DCC meeting

THE Defence Committee of the Cabinet is set to meet today, with Prime Minister Yousaf Reza Gilani in the chair, and with the Chief of Army Staff in attendance, with the contents of the investigative report in response to the Indian dossier on the Mumbai attacks on the agenda. There are two aspects to the DCC meeting. First, and more immediate, is the response that will be made to India over the Mumbai attacks. Second, there will be the more institutional question of whether the DCC is indeed a replacement for the National Security Council, the body which the Musharraf regime set up, and which has been part of the project to control the civilian part of government ever since the Zia regime, when the idea was first introduced, but soon shot down. The two issues are inter-related, as the DCC meeting is being held on the same day that US Special Representative to the region, Richard Holbrooke, is on the Islamabad leg of his first visit to the region. The Council, which has much the same membership as the DCC, except that it also has representation from Parliament and the service chiefs are statutory, and thus equal members, and the President presides, not the PM, has difficulties in meeting in the absence of a National Security Adviser, a post vacant since the dismissal of Mahmud Ali Durrani, who is unlikely to be replaced, having created problems of coordination that even the Army did not appreciate.
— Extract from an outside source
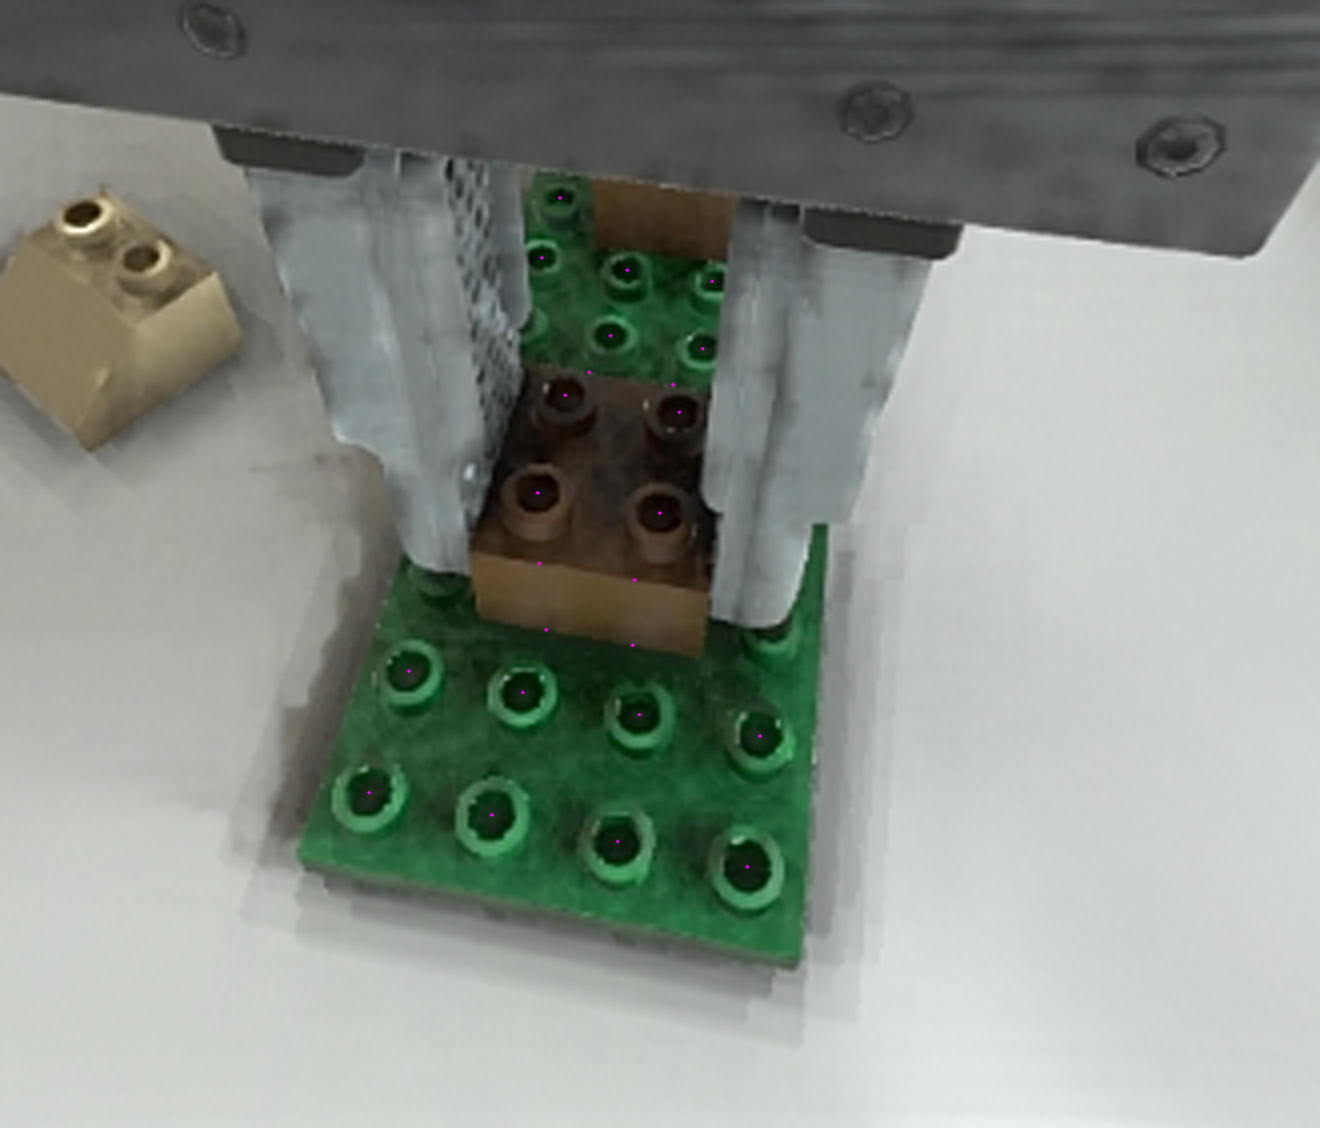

Apart from these institutional issues, the DCC meeting is also supposed to work out Pakistan's response to the Indian dossier. This meeting is also likely to make the Foreign Ministry the ministry responsible for speaking about the report, and though the PM's Interior Adviser Rahman Malik has also been summoned for the meeting, he has been publicly snubbed by the Prime Minister for his statements on the issue. The government should speak with one voice on this issue, which threatens the peace of South Asia. Hopefully, this should be the most important outcome of the DCC meeting.